Aujourd’hui, on plonge dans l’histoire du bando FPV, ce terrain de jeu en béton et en rouille qui a façonné toute une génération de pilotes. D’où vient ce mot, comment la pratique s’est développée, et pourquoi elle a fini par influencer jusqu’à Hollywood ? On vous raconte tout.
L’origine surprenante du bando FPV
Le mot « bando » n’a rien à voir avec les drones à la base. C’est un raccourci d’abandoned », issu du slang des rues d’Atlanta. Dans les années 2000-2010, un bando désigne une maison abandonnée servant de point de vente de drogue. Le terme explose en 2012-2013 grâce au trio de rap Migos et leur morceau « Bando », avant de devenir mondial.
Mais avant que les pilotes FPV ne s’emparent de ces lieux, les urbexeurs les exploraient déjà depuis les années 70-80, appareil photo en main. Même fascination pour la ruine, même code du secret autour des spots. Les pilotes FPV ont hérité de cette culture sans forcément le savoir.
De Charpu à Detroit : la montée en puissance
En mars 2015, Charpu publie « Left Behind », une vidéo tournée dans un hôpital abandonné près de Madrid. Plus de 2 millions de vues. Pour la première fois, le bâtiment n’est pas un simple décor, c’est le personnage central de la vidéo. La pratique du bando FPV est lancée.
Detroit incarne ensuite le phénomène à une tout autre échelle. Après avoir perdu 60% de sa population, la ville laisse derrière elle des milliers de bâtiments abandonnés. Drew Camden, alias Le Drib, ingénieur chez General Motors le jour, vole dans les ruines de cette même industrie le soir. Il rejoint Rotor Riot en 2017 et en devient président en 2018.
La France, terre de bandos
La France possède un patrimoine abandonné exceptionnel. Le sanatorium d’Aincourt dans le Val d’Oise est devenu un spot mythique, au point d’être modélisé dans le simulateur Uncrashed. Tomz FPV, surnommé « Le Bando King », a marqué l’histoire avec sa méthode unique : conceptualiser chaque ligne complète avant de voler, transformant ses sessions en véritables chorégraphies.

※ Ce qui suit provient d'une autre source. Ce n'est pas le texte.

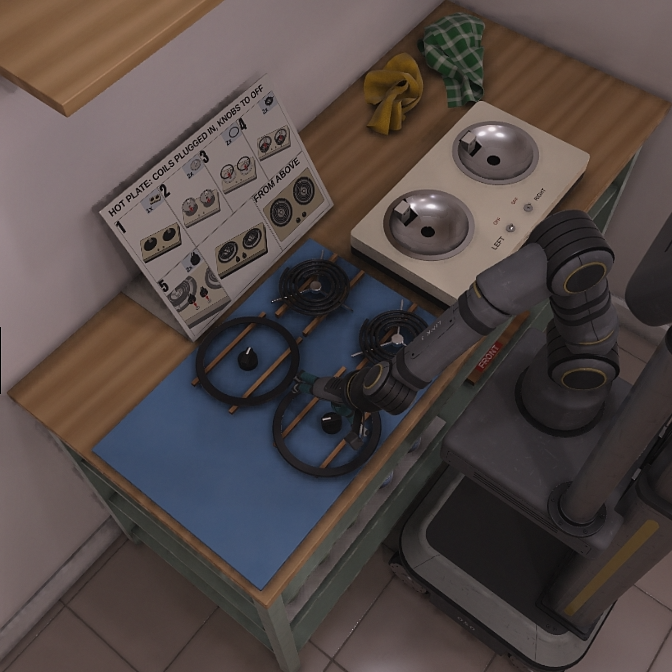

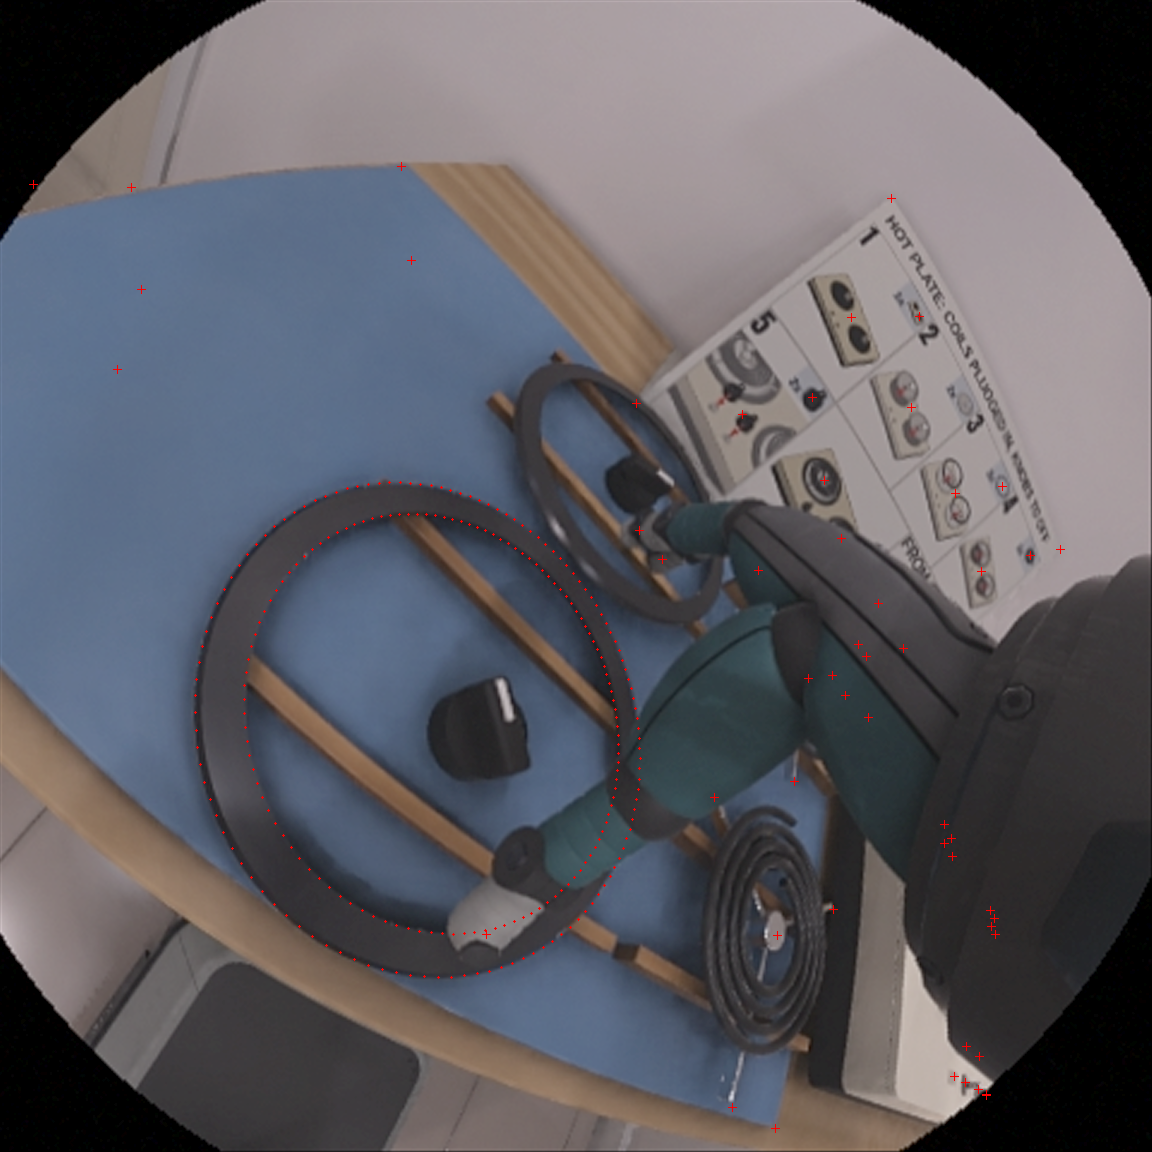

Le bando a été le laboratoire silencieux du freestyle français. C’est dans ces lieux que toute une génération a appris à lire un environnement complexe et à y tracer des lignes inédites.
Du bando à Hollywood
Le savoir-faire forgé dans les bandos a directement nourri le FPV cinématique professionnel. Fincky a fondé House of FPV et volé pour Red Bull. J-True est passé des ruines aux grosses productions. Et quand Michael Bay tourne « Ambulance » en 2022, ce sont des pilotes FPV formés à ce type de vol qui captent les séquences les plus spectaculaires du film.
Conclusion
Le bando FPV est bien plus qu’un type de spot. C’est un état d’esprit, un rapport brut à l’environnement, et le berceau d’un savoir-faire qui a fini par conquérir l’industrie du cinéma. Tant qu’il y aura des bâtiments abandonnés et des pilotes avec une radio, quelqu’un trouvera un nouveau spot.